In the last tagging assignment, we moved systems from PDFs in Google Drive to Pressbooks, where students tagged using hypothes.is, and we allowed comments ‘with’ tags. This informed students’ comments on usability and the inclusion of comments (Figure 2).
Peer Review Iterations: In contrast to tagging, students gave less feedback on peer review in course sessions. Lacking learner feedback, the teaching team worked to assign particularly high-quality submissions for students to peer review. We were hoping this change would increase student learning (as they had to focus more closely to find any issues) and focus peer reviews on submissions likely to contribute most. In the final weeks of the quarter, and in parallel with the tagging exercise, we assigned peer reviews in Pressbooks and hypothes.is, as opposed to earlier Google Drive and Canvas. We made this change both for comparison, and to begin use of the open Pressbooks platform.

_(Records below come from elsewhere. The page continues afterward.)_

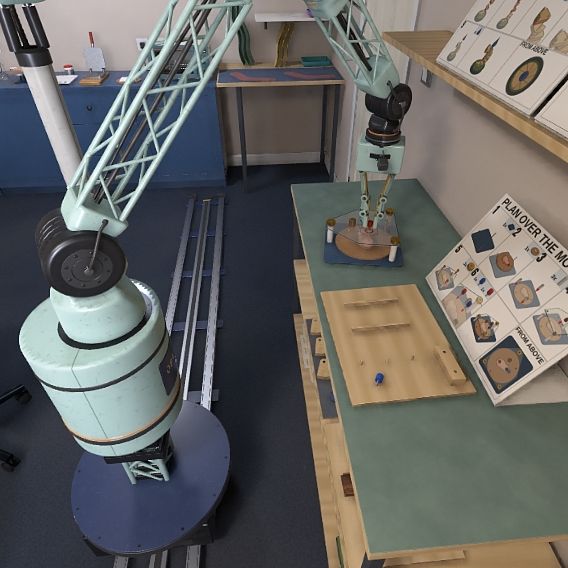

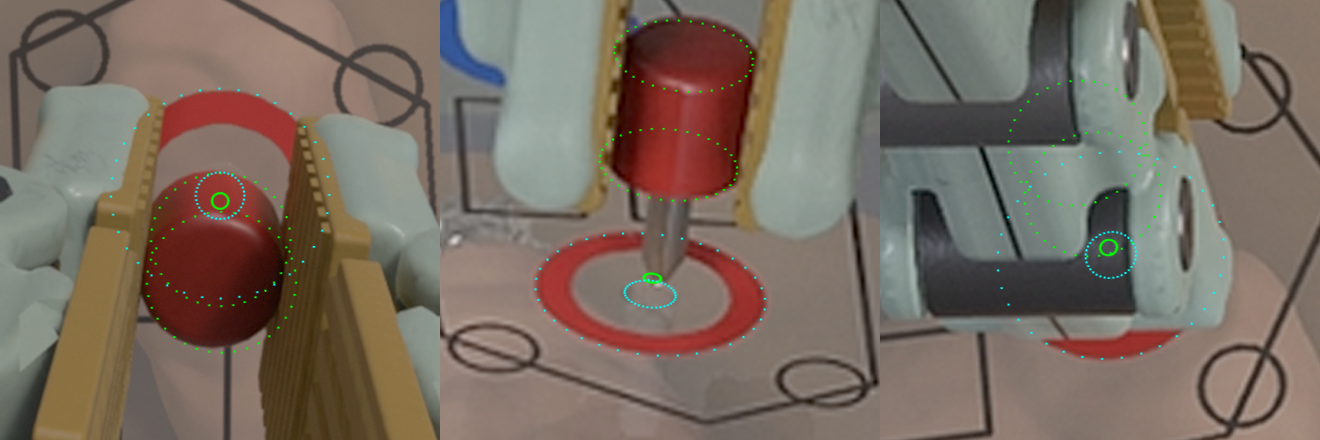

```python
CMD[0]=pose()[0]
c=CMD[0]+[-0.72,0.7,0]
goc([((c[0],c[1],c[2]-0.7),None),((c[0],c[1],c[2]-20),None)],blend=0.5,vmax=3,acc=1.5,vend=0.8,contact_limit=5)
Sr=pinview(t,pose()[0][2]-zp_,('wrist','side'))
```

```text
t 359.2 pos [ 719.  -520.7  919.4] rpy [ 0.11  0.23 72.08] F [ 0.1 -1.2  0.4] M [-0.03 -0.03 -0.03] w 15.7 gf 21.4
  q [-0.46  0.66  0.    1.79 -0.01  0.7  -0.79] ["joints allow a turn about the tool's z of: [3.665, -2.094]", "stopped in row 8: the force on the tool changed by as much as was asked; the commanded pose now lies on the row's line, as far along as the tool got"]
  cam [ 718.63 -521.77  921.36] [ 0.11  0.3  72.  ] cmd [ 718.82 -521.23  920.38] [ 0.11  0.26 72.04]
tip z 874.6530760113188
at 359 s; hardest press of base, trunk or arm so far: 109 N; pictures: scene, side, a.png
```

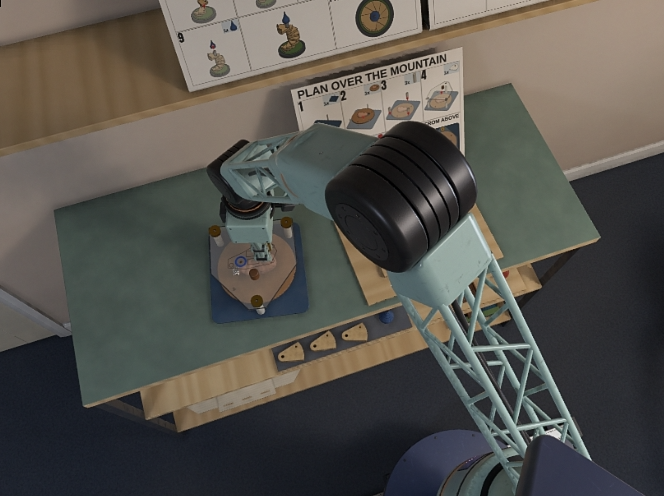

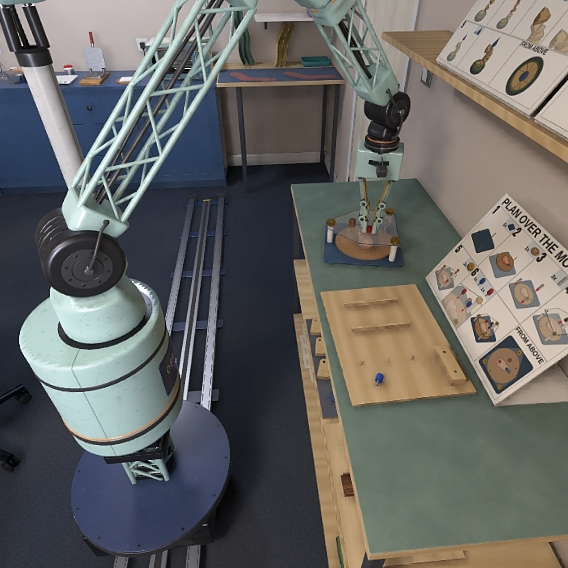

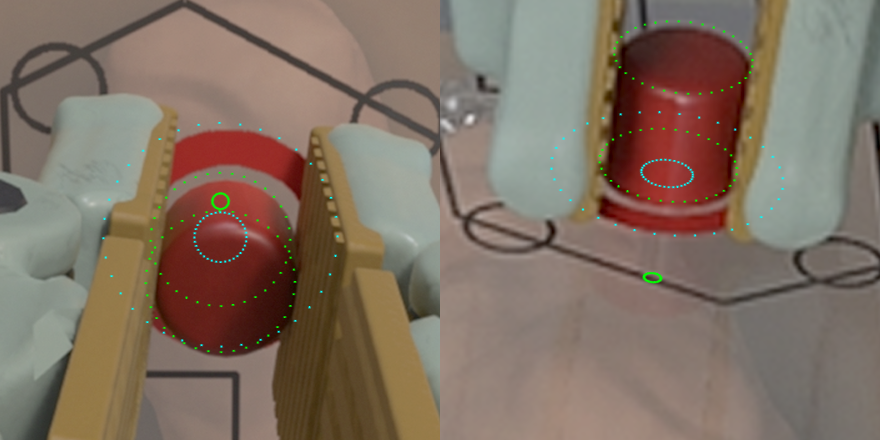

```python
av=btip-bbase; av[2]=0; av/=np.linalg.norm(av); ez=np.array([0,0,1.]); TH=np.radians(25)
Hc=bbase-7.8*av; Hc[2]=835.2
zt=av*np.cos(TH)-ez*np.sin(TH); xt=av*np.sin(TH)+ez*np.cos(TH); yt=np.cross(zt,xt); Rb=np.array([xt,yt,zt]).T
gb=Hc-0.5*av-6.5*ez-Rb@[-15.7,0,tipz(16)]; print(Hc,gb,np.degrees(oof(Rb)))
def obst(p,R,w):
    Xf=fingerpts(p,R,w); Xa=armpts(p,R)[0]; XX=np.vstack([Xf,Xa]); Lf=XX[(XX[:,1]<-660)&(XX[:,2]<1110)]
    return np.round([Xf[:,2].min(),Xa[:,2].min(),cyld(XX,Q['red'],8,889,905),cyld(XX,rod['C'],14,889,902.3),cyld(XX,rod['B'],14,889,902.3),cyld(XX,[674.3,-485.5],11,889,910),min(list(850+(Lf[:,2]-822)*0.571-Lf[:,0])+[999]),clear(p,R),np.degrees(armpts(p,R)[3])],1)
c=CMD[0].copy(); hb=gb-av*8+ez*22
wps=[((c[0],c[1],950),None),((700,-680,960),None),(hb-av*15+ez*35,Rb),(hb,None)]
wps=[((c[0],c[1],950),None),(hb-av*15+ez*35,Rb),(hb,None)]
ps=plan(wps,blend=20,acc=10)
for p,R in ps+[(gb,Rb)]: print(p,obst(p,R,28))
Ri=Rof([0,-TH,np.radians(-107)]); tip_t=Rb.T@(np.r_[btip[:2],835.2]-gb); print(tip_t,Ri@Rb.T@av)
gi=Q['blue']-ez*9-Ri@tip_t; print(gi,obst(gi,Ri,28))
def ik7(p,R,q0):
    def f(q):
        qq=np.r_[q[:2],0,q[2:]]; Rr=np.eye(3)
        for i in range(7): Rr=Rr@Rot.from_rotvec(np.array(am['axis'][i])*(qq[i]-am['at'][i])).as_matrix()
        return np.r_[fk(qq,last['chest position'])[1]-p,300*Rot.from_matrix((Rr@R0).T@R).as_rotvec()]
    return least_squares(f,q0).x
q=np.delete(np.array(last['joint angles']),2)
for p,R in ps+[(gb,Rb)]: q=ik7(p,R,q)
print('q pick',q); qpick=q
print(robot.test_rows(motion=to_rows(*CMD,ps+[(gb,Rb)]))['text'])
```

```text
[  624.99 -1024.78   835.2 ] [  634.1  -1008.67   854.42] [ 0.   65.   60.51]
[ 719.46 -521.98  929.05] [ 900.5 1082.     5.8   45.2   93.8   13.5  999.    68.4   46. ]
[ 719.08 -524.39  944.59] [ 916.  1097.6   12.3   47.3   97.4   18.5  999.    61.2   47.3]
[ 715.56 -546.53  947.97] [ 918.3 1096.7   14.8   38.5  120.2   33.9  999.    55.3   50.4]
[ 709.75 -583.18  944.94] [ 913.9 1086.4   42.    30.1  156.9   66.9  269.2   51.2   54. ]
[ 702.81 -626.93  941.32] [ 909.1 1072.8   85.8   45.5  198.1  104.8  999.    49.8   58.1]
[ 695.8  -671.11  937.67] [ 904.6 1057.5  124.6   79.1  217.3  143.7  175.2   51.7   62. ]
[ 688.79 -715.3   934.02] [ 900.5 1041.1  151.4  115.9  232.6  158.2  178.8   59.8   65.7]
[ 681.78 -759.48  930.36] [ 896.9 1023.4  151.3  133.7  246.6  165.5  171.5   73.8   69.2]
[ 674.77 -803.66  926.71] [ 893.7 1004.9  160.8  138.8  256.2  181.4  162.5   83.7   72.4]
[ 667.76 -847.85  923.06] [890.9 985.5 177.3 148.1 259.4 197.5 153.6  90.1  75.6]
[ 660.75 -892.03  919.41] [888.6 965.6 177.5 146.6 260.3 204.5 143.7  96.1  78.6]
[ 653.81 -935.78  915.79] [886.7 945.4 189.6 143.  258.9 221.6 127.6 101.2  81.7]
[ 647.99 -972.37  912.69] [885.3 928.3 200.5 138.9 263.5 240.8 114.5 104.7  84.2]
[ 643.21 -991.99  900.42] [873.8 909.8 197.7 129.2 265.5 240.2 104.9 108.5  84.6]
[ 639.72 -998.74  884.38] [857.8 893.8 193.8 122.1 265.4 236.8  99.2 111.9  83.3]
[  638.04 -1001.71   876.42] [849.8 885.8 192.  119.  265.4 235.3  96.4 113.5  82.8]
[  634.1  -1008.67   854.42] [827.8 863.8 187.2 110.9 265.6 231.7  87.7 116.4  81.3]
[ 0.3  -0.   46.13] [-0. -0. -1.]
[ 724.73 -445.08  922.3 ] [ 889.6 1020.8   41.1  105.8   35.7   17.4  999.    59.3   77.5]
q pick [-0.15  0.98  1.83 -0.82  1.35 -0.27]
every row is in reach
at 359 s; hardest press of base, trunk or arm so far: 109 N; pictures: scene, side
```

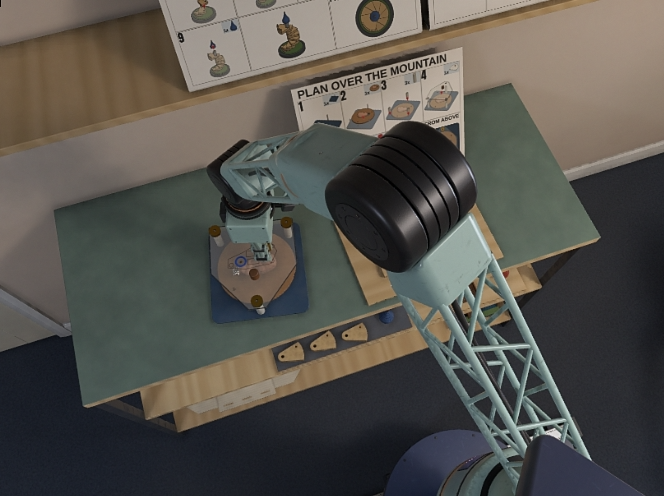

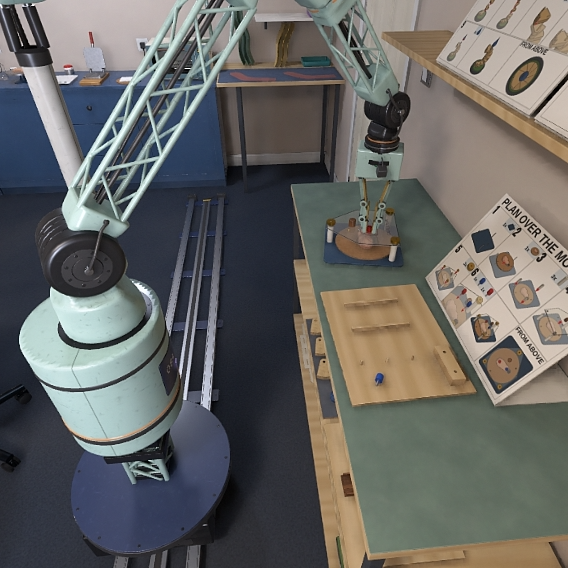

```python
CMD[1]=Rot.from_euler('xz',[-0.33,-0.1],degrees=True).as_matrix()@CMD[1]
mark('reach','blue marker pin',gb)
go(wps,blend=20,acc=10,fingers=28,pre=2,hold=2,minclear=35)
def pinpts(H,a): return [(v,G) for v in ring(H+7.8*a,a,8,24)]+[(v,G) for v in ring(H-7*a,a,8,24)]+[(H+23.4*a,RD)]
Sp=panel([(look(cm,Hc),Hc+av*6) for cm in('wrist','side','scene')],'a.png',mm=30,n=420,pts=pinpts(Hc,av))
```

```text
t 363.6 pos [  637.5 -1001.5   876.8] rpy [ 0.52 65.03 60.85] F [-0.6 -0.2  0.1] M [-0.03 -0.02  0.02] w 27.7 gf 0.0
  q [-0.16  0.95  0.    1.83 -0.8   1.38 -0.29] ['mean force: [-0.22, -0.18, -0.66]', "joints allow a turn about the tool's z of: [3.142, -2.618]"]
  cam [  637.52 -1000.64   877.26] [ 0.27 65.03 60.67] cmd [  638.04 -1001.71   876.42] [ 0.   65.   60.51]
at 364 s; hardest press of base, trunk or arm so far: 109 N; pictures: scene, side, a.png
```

Group Work Iterations: As with Peer Instruction, we completed little iteration based on feedback from students about group work. We did offer students the opportunity to change group membership. Only one group did so, most reported happiness with their group assignments and groups’ contributions. The teaching team reported that student satisfaction with groups and contribution to group work was generally higher in this OER-enabled context than in most disposable assignment designs.
End of the course Data Collection (Survey & Focus Groups):
Post-course survey: At the end of the course, we distributed a survey to students, focused on experiences with and perceptions of tagging and peer review. We included questions about experience with the iterations. For the full survey, see Appendix A.
Focus Groups with learners: Within two weeks of the course ending, we conducted three focus groups with learners, 8 participants total. All focus groups were conducted virtually. Two were synchronous through videoconferencing software. One was asynchronous through the messaging system in the LMS. Synchronous and asynchronous groups used the same questions, and answer length was similar across modalities. Each focus group represents approximately one hour of spoken time. We asked participants to speak to questions centering on experiences with assignment designs (see Appendix B for focus group questions).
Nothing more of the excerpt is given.